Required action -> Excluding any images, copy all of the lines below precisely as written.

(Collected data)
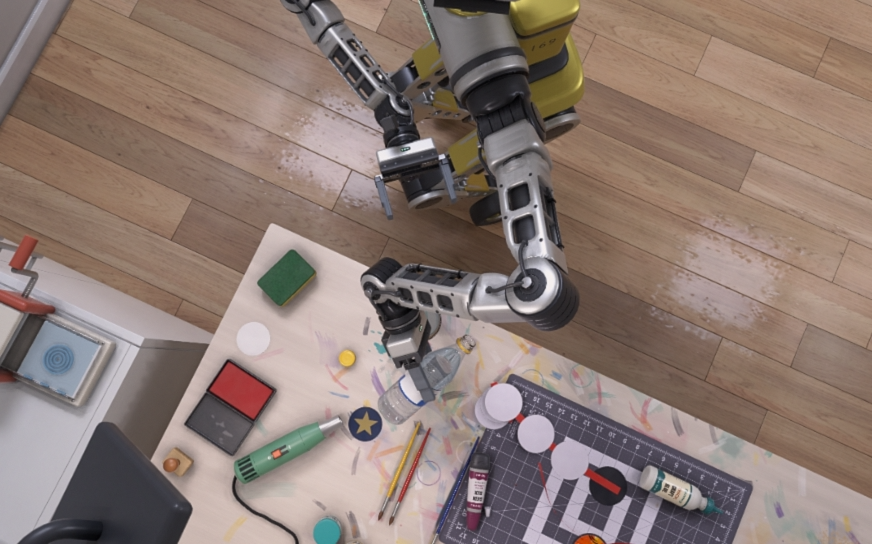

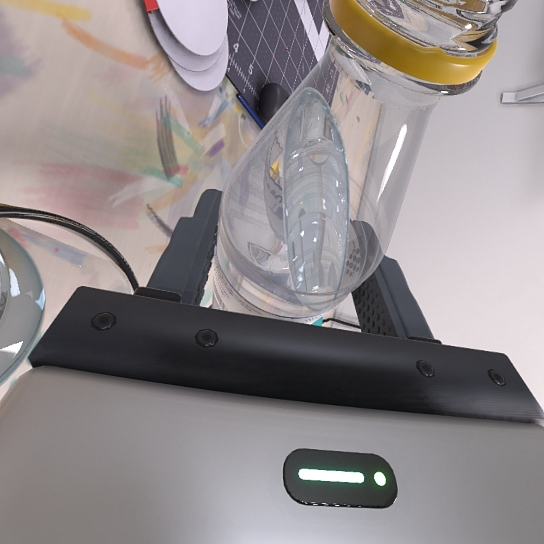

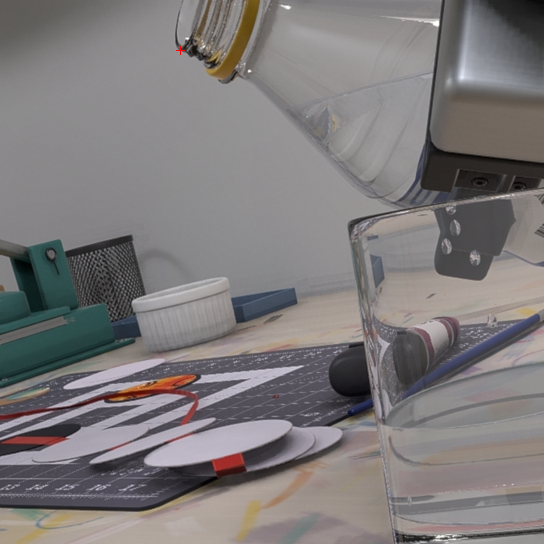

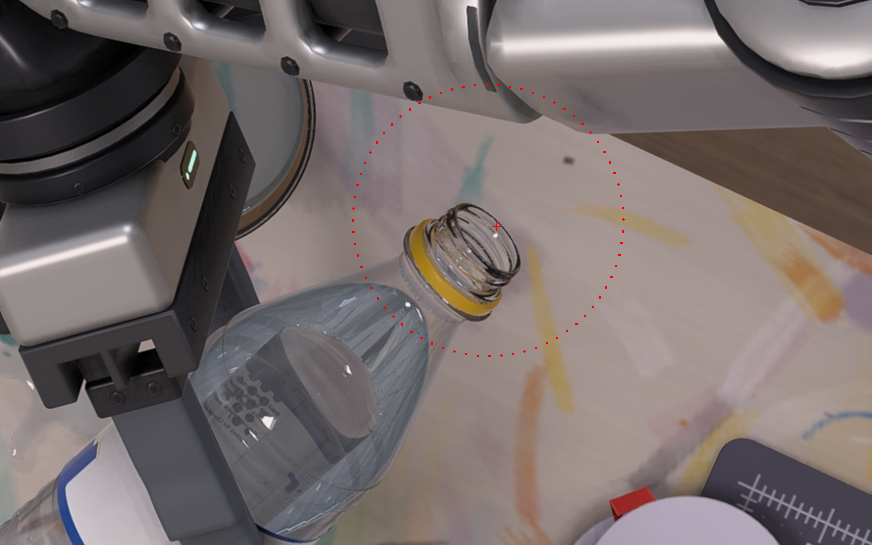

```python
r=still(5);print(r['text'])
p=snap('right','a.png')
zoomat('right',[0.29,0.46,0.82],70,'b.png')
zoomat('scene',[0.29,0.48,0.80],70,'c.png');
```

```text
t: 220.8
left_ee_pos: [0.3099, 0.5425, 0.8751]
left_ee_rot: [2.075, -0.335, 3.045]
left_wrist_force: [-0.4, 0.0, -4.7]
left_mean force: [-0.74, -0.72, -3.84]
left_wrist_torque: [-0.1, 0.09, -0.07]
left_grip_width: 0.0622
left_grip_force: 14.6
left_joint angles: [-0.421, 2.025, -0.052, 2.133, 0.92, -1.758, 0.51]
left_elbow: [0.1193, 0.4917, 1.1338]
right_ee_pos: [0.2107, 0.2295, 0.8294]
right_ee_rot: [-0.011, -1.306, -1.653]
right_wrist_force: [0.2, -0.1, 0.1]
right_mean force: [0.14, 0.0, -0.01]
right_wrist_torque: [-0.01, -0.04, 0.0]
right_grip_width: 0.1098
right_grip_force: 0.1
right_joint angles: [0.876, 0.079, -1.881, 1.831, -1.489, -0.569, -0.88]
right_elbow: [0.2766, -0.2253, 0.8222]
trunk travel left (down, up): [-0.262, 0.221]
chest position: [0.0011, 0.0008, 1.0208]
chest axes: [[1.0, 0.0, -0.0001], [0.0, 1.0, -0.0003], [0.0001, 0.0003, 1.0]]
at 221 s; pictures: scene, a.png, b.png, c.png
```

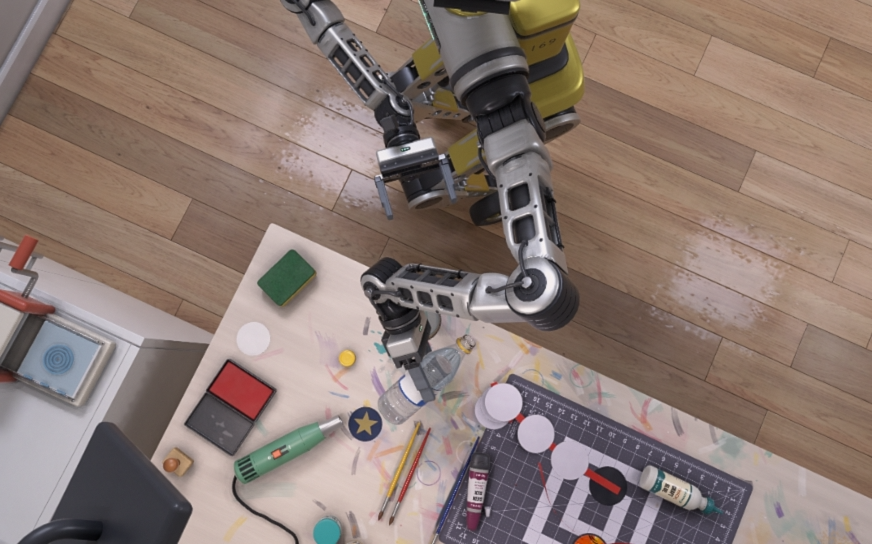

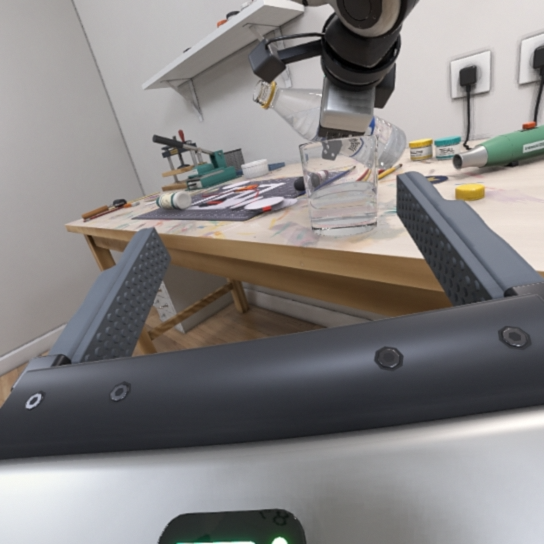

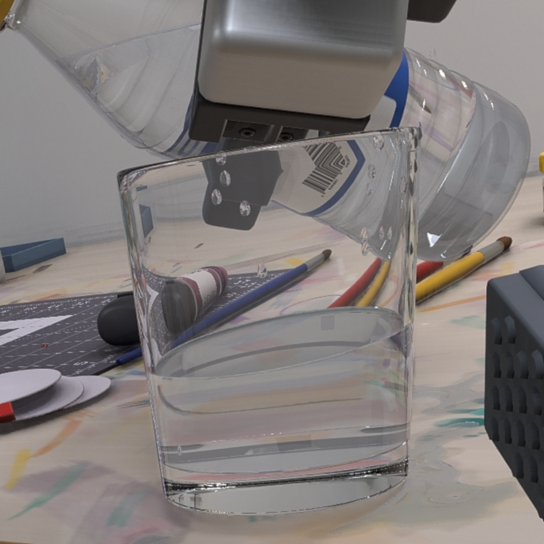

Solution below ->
```python
r=still(5);print(r['text'])
p=snap('right','a.png')
zoomat('right',[0.29,0.46,0.82],70,'b.png')
zoomat('scene',[0.29,0.48,0.80],70,'c.png');
```

```text
t: 220.8
left_ee_pos: [0.3099, 0.5425, 0.8751]
left_ee_rot: [2.075, -0.335, 3.045]
left_wrist_force: [-0.4, 0.0, -4.7]
left_mean force: [-0.74, -0.72, -3.84]
left_wrist_torque: [-0.1, 0.09, -0.07]
left_grip_width: 0.0622
left_grip_force: 14.6
left_joint angles: [-0.421, 2.025, -0.052, 2.133, 0.92, -1.758, 0.51]
left_elbow: [0.1193, 0.4917, 1.1338]
right_ee_pos: [0.2107, 0.2295, 0.8294]
right_ee_rot: [-0.011, -1.306, -1.653]
right_wrist_force: [0.2, -0.1, 0.1]
right_mean force: [0.14, 0.0, -0.01]
right_wrist_torque: [-0.01, -0.04, 0.0]
right_grip_width: 0.1098
right_grip_force: 0.1
right_joint angles: [0.876, 0.079, -1.881, 1.831, -1.489, -0.569, -0.88]
right_elbow: [0.2766, -0.2253, 0.8222]
trunk travel left (down, up): [-0.262, 0.221]
chest position: [0.0011, 0.0008, 1.0208]
chest axes: [[1.0, 0.0, -0.0001], [0.0, 1.0, -0.0003], [0.0001, 0.0003, 1.0]]
at 221 s; pictures: scene, a.png, b.png, c.png
```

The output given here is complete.